La violence perceptible en Haïti l’est aussi au Chili. Considéré comme un des pays les plus stables politiquement et économiquement, le Chili fait face à des manifestations qui ont démarré le 18 octobre à Santiago, à cause de la hausse du prix des tickets de métro. Le président Sebastian Piñera, s’étant excusé envers le peuple pour les mesures prises, a condamné les violences des forces de l’ordre dimanche 17 novembre. En effet, les affrontements ont causé depuis le 18 octobre 22 morts (dont 5 victimes des forces de l’ordre), plus de 2000 blessés et 200 lésions.

D’après son discours, ni les violences des manifestants les plus radicaux, ni celles des forces de l’ordre ne seront tolérées et un référendum sera organisé en avril 2020 pour former démocratiquement une nouvelle Constitution. L’objectif est qu’elle remplace la Constitution actuelle, héritée de la dictature d’Augusto Pinochet (1973-1990), qui selon les revendications des manifestants, maintient de fortes inégalités entre les Chiliens.

En effet, les protestataires recherchent de vraies réformes de la structure du modèle économique ultralibéral du pays, dans lequel la santé, l’éducation et la retraite sont gérées par le secteur privé.

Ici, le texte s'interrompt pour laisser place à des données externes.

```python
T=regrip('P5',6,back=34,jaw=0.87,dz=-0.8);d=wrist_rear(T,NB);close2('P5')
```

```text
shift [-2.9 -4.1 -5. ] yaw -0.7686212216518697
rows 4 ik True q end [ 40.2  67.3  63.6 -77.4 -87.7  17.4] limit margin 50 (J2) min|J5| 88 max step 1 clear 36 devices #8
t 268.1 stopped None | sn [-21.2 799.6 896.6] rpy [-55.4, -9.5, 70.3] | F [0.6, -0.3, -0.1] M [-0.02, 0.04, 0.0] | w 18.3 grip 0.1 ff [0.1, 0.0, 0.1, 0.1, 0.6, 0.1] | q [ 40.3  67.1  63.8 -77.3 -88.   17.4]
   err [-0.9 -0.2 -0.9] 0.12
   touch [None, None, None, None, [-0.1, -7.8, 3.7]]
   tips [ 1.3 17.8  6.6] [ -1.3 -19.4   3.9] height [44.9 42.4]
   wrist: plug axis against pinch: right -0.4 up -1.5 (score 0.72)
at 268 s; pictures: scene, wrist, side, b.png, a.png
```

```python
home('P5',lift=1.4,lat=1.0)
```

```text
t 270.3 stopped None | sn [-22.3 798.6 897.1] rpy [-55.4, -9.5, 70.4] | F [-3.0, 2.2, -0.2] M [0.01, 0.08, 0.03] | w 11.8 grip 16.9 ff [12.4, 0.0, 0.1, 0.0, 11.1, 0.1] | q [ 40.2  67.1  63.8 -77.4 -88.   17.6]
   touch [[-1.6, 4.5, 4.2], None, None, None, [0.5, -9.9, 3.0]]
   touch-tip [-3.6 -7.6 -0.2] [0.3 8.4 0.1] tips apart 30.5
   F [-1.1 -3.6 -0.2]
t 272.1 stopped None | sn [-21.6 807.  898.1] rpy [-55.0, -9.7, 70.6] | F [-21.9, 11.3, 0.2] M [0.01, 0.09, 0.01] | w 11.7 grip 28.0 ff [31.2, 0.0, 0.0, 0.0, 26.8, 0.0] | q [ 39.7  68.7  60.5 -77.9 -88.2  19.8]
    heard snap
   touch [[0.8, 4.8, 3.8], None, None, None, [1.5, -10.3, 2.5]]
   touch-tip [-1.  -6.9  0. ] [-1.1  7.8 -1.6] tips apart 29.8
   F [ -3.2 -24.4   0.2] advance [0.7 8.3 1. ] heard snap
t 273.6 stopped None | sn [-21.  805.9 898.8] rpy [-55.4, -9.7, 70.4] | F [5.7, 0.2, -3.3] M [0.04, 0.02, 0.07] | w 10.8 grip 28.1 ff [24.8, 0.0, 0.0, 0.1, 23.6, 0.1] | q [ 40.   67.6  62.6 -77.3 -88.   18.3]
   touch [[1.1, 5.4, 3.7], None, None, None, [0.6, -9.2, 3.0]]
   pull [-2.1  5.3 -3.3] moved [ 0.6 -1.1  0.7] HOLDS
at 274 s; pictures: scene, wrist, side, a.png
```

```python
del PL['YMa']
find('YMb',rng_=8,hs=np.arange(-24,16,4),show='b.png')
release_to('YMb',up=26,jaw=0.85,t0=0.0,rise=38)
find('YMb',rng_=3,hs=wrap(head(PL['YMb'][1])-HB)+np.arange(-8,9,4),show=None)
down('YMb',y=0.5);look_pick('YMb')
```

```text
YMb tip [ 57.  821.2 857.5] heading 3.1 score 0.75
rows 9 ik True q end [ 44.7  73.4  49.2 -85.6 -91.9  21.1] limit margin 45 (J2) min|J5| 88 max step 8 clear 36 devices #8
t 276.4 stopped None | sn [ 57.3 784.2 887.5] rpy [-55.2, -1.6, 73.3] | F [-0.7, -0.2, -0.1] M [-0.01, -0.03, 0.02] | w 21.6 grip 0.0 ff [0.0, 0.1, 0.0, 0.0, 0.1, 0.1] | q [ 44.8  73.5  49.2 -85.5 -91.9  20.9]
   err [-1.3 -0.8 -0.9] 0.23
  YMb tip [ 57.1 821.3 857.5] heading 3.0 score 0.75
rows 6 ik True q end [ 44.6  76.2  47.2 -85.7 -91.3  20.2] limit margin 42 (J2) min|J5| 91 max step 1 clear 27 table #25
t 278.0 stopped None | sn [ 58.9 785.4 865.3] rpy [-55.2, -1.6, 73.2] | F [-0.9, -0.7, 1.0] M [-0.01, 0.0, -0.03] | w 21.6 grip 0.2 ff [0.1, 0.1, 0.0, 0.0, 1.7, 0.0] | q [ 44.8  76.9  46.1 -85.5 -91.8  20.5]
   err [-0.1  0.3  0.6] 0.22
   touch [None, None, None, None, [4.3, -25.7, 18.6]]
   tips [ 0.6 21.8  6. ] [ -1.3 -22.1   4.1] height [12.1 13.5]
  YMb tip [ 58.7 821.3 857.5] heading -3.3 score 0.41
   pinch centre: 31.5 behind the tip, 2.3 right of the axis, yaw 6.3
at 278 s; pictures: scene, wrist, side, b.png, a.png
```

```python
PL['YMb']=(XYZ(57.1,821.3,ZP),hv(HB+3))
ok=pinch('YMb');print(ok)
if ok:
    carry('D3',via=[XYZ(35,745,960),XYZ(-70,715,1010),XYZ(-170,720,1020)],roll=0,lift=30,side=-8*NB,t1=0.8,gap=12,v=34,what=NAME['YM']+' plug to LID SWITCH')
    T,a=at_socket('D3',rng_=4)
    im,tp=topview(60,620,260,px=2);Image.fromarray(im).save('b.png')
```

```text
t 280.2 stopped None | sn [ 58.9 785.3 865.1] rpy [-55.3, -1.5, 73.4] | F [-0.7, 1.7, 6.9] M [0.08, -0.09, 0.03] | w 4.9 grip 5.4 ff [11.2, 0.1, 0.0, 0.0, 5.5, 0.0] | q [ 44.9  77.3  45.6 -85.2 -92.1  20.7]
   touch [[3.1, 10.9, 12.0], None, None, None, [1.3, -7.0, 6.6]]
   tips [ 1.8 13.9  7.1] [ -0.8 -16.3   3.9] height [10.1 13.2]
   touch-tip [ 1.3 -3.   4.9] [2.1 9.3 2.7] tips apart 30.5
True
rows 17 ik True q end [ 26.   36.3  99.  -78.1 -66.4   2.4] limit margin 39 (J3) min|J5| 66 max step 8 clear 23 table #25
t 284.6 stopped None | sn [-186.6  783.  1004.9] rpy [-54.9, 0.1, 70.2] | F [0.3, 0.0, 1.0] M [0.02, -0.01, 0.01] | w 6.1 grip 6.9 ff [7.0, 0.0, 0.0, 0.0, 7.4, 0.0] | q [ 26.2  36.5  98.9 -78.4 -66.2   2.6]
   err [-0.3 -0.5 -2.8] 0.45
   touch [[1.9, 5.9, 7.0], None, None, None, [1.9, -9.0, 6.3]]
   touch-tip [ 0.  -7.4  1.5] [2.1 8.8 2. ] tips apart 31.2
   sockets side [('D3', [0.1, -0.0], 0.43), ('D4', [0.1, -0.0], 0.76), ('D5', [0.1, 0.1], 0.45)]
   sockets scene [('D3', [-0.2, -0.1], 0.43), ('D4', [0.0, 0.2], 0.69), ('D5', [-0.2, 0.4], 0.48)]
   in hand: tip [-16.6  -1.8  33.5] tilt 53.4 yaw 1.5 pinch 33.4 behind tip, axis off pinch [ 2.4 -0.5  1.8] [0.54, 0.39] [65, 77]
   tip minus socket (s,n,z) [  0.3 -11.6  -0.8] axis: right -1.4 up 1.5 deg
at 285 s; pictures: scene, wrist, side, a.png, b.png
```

Changements politiques en Argentine et en Bolivie

Dans d’autres pays, déjà en profonde crise économique, la population teste différents gouvernements. En Argentine, le 10 novembre, lors des élections présidentielles, la victoire des péronistes Alberto Fernandez et sa vice-présidente Cristina Fernandez de Kirchner a été annoncée au 1er tour. Cette élection peut s’expliquer par l’échec du gouvernement de centre-droite de Mauricio Macri, qui a perdu l’appui des citoyens, à cause de la mauvaise situation économique du pays. Pourtant, Cristina de Kirchner a été accusée de corruption (comme de nombreux politiciens de la région); cependant les citoyens lui ont à nouveau donné une place dans le gouvernement, ce qui montre bien la difficile situation en Argentine.

En Bolivie, des soulèvements ont eu lieu à l’encontre de la réélection du président Evo Morales, qui le 20 octobre a été réélu président jusqu’en 2025, au premier tour, par une probable fraude électorale.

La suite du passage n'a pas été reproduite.